Gli utili e gli altri redditi che provengono dall'Italia e che sono ivi imponibili conformemente alle disposizioni della Convenzione, sono parimenti imponibili in Francia allorché sono ricevuti da un residente della Francia. L'imposta italiana non è deducibile ai fini del calcolo del reddito imponibile in Francia. Ma il beneficiario ha diritto a un credito d’imposta nei confronti dell'imposta francese nella cui base detti redditi sono inclusi. Detto credito d’imposta è pari (con riferimento ai citati redditi di cui all’art. 16): all'ammontare dell'imposta pagata in Italia conformemente alle disposizioni di detto articolo. Esso non può tuttavia eccedere l'ammontare dell'imposta francese relativa a tali redditi.

Quindi, possiamo concludere che, per i compensi percepiti in Italia, il cittadino francese in questione:

  1. paga le imposte in Italia su tali redditi
  2. dichiara detti redditi in Francia (in aggiunta a tutti gli altri propri), e utilizza il meccanismo del credito d’imposta, come sopra indicato dalla Convenzione Italia-Francia.

Prima di concludere, sempre in tema di residenza fiscale Italia-Francia, pare appena il caso di ricordare che, a differenza dell’Italia dove il periodo di riferimento non è mai frazionabile in mesi o giorni, in Francia l’esercizio fiscale viene diviso in caso di arrivo o di partenza in corso d’anno. Così, un contribuente che lascia la Francia per l’Italia in settembre, rimarrà non residente in Italia fino alla fine dell’anno in corso (mentre in Francia egli diventerà non residente dal momento della sua partenza).

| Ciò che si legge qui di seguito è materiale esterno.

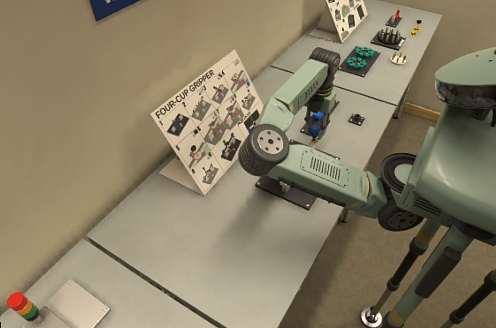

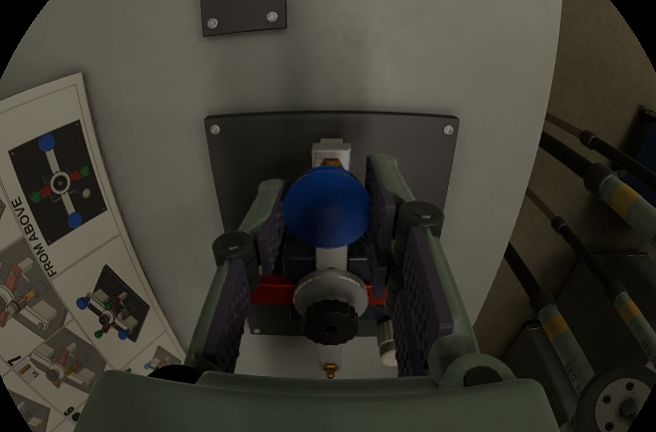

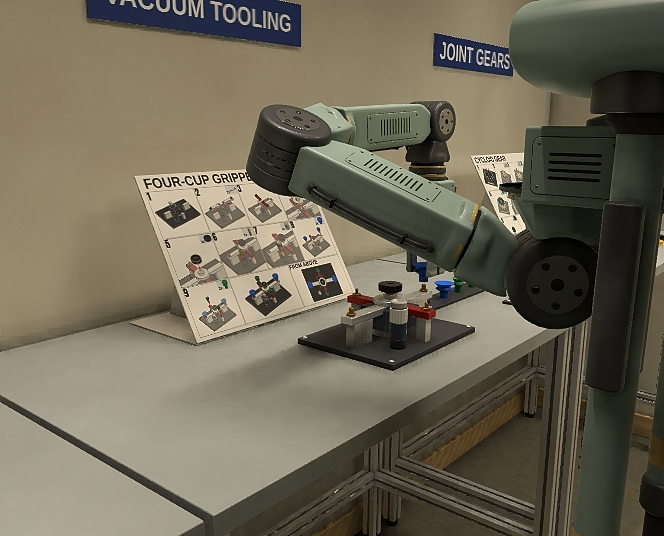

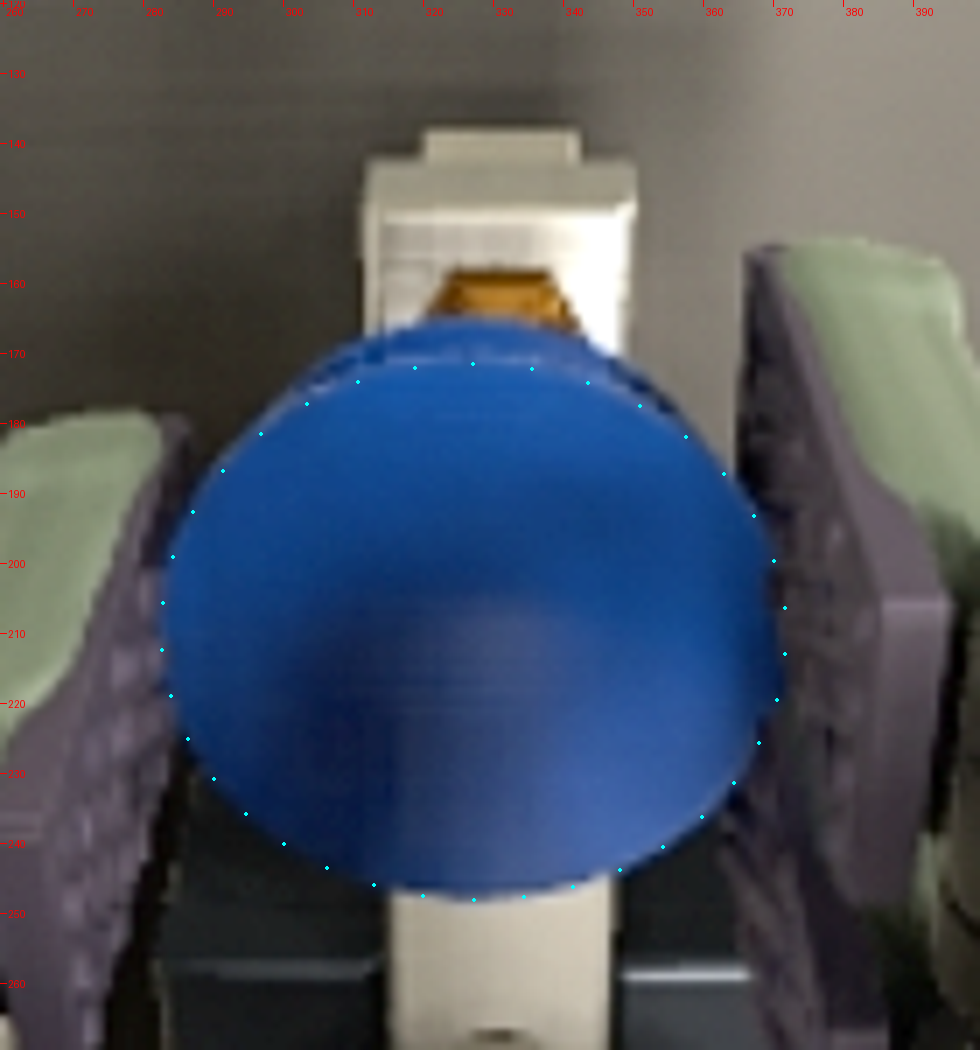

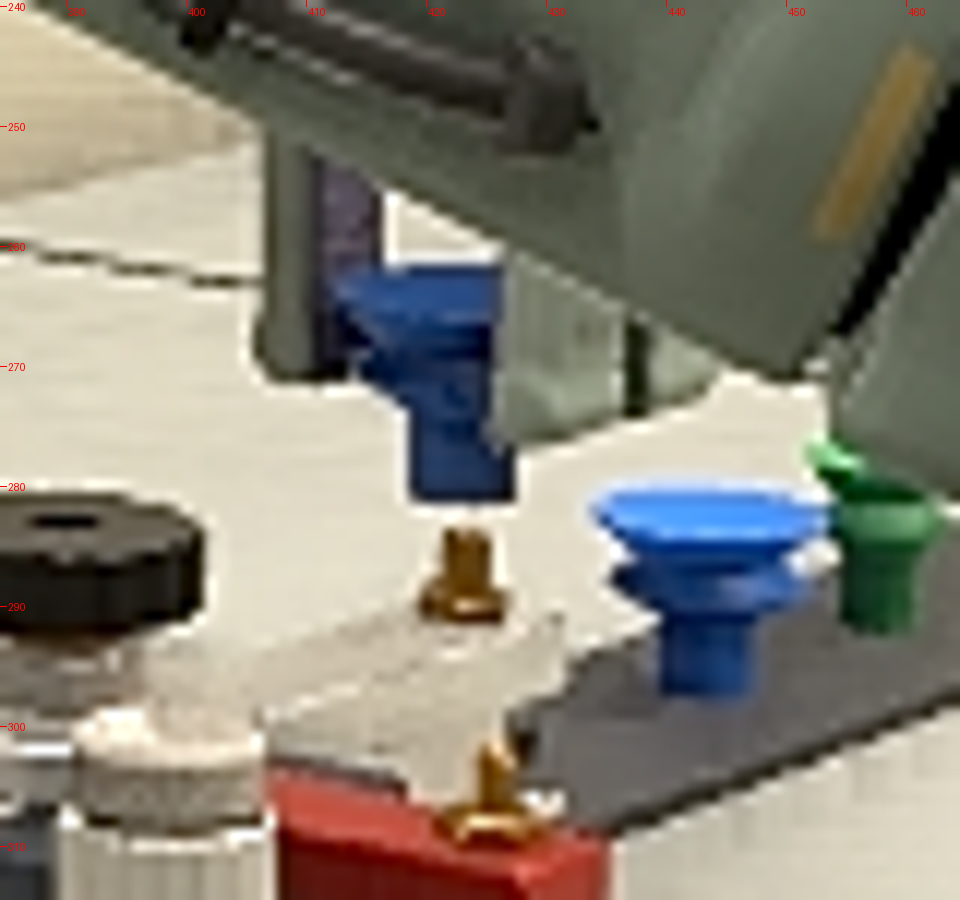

Viceversa, se un contribuente italiano assume la residenza fiscale francese dopo che ha trascorso i fatidici 183/4 giorni in Italia, si troverà a dover affrontare le conseguenti problematiche connesse allo status di doppia residenza fiscale per un parte dell’anno. Tale situazione – a parere di chi scrive – non può essere risolta semplicemente per analogia, rifacendosi alle tie breaker rules, sul presupposto che il Commentario OCSE ne rende possibile l’applicazione, non solo all’intero periodo d’imposta, ma anche alle frazioni del medesimo in cui si verifica la doppia residenza; poiché si tratterebbe di una palese forzatura rispetto alla ratio effettiva della disposizione che non riguarda fattispecie come quella qui oggetto di analisi.

Le ipotesi di doppia residenza mediante il frazionamento del periodo d’imposta nel caso di trasferimenti in corso d’anno, in effetti, sono previste solo da alcuni Trattati bilaterali (Italia/Svizzera, Italia/Germania); ma non dall’attuale Convenzione in vigore tra l’Italia e la Francia.

L’Amministrazione Finanziaria, con la Risoluzione 471/E-2008, ha d’altronde chiarito che l’esistenza di norme convenzionali che disciplinano i casi in cui è possibile ricorrere al frazionamento del periodo d’imposta per risolvere situazioni di doppia residenza, esclude la possibilità di applicare questo principio in via analogico–interpretativa. Poiché il principio è stato già di fatto recepito dall’Ordinamento italiano, non è possibile estenderne l’applicazione a ipotesi disciplinate da Convenzioni diverse da quelle in cui è espressamente richiamato, in quanto verrebbe violato il principio di sovranità dei singoli Stati e il principio alla base del sistema delle Convenzioni bilaterali, prefigurato dal Modello OCSE.

Pertanto, allo stato attuale, l’unico personale consiglio che possiamo sentirci di dare – laddove ciò sia ovviamente possibile – è quello di programmare con attenzione e per tempo ogni eventuale modifica della residenza fiscale, in funzione del proprio caso specifico, facendosi assistere da professionisti esperti della materia, onde ottenere il risultato ottimale, nel pieno rispetto della vigente normativa internazionale.